Transplants in a small Swiss village complained clanging cowbells kept them up all night. Locals sided with the cows.
Two couples who moved to Aarwangen, Switzerland, complained that cowbells kept them up all night.
But longtime residents were outraged and started a petition to preserve the cowbells.
The residents say the cowbells are an important part of Switzerland's traditional culture.
If cowbells clang constantly in the middle of the night is it unwelcome noise or a cherished cultural tradition?
That was the question raised in the small village of Aarwangen, Switzerland, when newcomers to the town complained that the traditional cowbells were keeping them up all night.
Two separate couples that had recently moved to the area, located between Zurich and Bern, lodged official complaints with the village council about the noise, BBC News reported.
But the sounds are common in rural Switzerland, where traditional farmhouses keep dairy cows on rolling green pastures, with the cowbells dangling from their necks.
Longtime locals of Aarwangen, which has a population of about 4,700, were outraged over the recent transplants' complaints, arguing that the sound of cowbells was part of their traditional Swiss culture, Mayor Niklaus Lundsgaard-Hansen told the BBC.
There are about five or six farmers in the village, and one of them said the complaints were a "personal insult to him and his cows," the mayor said.
Residents quickly circulated a petition to vote on preserving the use of the cowbells.
"As soon as I hear them, I know I'm back home," Andreas Baumann told the BBC, adding that those bothered by them should live somewhere else as they have "too romantic a notion of rural life."
Lundsgaard-Hansen told CBC that while he supports the bells, he does not think it warrants a universal vote and that it should be dealt with on a case-by-case basis.

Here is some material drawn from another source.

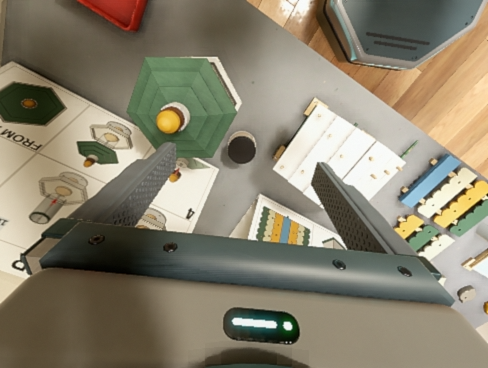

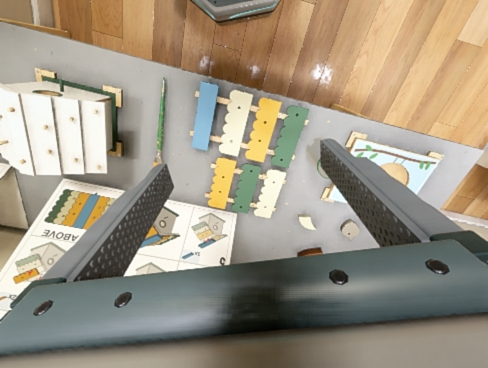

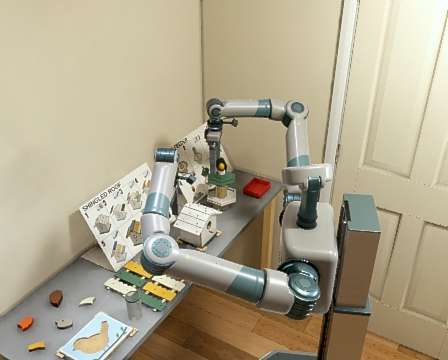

The original complaint has since been raised to the regional government, and a decision on it is expected in the coming weeks.
As for the couples that lodged the complaints, one had already withdrawn theirs, while the other is planning to leave the village, Lundsgaard-Hansen told Swiss broadcaster SRF.
The BBC reported that other villages in Switzerland are also debating about whether or not the cowbells, previously used by farmers to keep track of their stock, are necessary for modern farming, where the animals often have electric chips or graze in fenced-off areas.
But the outlet said that for many Swiss people, keeping the cowbells is more about preserving a certain way of life.